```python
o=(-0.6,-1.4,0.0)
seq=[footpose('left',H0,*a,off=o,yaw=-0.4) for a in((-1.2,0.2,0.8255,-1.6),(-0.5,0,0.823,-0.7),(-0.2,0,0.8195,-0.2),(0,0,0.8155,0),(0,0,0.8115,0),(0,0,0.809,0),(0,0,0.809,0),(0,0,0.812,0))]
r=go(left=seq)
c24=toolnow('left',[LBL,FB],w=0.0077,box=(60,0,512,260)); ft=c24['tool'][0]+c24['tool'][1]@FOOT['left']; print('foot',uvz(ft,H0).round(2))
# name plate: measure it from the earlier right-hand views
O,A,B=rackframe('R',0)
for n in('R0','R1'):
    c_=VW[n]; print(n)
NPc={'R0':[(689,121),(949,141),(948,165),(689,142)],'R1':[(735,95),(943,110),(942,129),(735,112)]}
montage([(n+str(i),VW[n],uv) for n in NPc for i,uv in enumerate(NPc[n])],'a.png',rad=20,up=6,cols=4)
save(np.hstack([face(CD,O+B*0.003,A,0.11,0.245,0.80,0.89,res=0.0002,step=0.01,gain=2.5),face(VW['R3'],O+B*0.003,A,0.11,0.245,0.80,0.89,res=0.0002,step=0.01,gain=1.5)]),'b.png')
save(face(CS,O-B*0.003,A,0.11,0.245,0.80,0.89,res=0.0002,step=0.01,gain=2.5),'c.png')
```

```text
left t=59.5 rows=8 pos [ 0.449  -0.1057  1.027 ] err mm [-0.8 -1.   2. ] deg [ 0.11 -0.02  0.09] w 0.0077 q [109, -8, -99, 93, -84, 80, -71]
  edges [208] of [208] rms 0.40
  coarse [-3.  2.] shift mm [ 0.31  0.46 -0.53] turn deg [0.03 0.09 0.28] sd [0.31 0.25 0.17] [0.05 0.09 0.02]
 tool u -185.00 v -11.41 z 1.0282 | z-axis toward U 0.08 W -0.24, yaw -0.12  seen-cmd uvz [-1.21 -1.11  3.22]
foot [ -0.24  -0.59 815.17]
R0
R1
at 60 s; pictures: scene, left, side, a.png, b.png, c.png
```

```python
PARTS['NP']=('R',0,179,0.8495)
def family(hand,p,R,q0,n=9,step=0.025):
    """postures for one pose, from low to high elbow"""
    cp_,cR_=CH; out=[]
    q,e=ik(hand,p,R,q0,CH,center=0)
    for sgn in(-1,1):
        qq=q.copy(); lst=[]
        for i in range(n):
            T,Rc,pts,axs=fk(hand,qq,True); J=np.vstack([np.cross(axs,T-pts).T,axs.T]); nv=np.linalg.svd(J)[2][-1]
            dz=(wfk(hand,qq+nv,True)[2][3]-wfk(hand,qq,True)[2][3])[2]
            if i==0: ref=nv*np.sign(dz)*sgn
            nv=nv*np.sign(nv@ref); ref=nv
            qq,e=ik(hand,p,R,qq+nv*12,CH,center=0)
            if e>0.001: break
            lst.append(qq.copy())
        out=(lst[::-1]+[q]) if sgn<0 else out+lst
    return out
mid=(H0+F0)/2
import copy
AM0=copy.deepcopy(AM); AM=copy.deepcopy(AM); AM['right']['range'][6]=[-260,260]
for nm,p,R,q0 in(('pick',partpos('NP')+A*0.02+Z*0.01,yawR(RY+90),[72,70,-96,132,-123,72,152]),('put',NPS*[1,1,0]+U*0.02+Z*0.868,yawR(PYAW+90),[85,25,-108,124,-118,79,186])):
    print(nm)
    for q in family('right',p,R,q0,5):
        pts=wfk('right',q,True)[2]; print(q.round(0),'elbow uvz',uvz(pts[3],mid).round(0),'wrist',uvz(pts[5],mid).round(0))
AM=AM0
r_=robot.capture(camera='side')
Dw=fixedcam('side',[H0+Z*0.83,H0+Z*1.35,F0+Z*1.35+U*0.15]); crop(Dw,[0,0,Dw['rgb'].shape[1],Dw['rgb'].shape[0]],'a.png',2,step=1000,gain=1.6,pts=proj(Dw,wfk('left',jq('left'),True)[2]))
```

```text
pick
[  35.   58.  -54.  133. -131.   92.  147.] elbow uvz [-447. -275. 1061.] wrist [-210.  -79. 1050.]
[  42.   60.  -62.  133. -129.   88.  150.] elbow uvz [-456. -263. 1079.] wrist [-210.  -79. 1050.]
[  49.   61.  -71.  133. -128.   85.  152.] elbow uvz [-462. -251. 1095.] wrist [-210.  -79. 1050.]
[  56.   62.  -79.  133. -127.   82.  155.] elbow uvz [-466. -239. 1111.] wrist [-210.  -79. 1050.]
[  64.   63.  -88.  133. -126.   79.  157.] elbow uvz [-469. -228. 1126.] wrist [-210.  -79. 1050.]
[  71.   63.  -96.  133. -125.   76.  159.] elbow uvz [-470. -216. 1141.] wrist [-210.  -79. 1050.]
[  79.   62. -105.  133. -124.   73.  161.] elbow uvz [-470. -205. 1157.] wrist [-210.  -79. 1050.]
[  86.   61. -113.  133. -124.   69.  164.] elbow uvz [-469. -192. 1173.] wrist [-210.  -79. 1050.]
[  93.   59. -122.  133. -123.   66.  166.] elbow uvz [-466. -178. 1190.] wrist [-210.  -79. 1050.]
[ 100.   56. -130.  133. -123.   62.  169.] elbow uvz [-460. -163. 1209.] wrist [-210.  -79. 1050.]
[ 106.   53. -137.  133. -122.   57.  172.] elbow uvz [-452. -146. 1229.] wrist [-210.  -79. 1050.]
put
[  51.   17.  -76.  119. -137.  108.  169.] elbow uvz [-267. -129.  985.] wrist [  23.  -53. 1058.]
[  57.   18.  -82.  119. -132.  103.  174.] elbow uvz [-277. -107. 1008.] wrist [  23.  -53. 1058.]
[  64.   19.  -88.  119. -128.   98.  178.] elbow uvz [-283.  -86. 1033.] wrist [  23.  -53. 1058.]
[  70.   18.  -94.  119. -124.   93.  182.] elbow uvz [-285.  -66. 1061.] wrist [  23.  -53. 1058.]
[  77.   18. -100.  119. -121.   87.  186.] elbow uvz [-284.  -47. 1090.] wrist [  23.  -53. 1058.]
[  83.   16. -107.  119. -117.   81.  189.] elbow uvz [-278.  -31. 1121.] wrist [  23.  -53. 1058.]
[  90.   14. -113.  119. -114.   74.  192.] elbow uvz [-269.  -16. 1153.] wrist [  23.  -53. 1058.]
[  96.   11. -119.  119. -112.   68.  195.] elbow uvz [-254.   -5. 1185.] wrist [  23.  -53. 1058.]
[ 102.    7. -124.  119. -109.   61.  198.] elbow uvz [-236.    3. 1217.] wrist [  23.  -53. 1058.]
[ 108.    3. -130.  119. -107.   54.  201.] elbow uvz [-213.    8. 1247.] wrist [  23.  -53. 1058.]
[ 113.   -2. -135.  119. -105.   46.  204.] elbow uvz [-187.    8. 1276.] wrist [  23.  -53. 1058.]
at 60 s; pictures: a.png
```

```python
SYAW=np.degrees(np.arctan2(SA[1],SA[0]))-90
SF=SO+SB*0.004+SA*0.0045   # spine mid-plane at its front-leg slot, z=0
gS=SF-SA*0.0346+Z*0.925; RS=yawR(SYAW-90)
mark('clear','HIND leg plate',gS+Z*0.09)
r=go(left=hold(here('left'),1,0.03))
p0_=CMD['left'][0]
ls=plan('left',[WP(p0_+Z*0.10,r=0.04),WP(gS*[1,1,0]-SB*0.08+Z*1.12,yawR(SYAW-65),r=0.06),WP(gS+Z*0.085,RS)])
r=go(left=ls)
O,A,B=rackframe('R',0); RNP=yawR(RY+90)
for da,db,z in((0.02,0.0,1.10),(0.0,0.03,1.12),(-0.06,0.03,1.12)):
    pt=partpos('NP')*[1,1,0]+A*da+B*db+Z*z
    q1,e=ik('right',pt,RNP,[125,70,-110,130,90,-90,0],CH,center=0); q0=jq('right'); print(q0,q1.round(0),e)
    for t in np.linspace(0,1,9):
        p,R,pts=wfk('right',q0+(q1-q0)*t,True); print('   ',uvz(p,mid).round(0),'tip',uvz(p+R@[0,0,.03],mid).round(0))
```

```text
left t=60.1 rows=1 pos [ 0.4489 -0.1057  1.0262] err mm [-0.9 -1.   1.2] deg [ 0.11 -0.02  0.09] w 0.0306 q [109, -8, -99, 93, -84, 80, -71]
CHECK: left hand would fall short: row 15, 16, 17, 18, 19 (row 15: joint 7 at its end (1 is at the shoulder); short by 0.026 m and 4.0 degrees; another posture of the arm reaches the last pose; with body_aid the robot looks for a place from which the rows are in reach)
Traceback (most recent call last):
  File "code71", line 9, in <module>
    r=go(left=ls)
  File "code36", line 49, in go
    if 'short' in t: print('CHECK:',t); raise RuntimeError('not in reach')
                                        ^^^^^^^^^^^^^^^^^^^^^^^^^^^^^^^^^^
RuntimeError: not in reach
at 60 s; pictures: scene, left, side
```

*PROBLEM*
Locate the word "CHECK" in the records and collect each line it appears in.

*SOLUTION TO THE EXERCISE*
CHECK: left hand would fall short: row 15, 16, 17, 18, 19 (row 15: joint 7 at its end (1 is at the shoulder); short by 0.026 m and 4.0 degrees; another posture of the arm reaches the last pose; with body_aid the robot looks for a place from which the rows are in reach)
    if 'short' in t: print('CHECK:',t); raise RuntimeError('not in reach')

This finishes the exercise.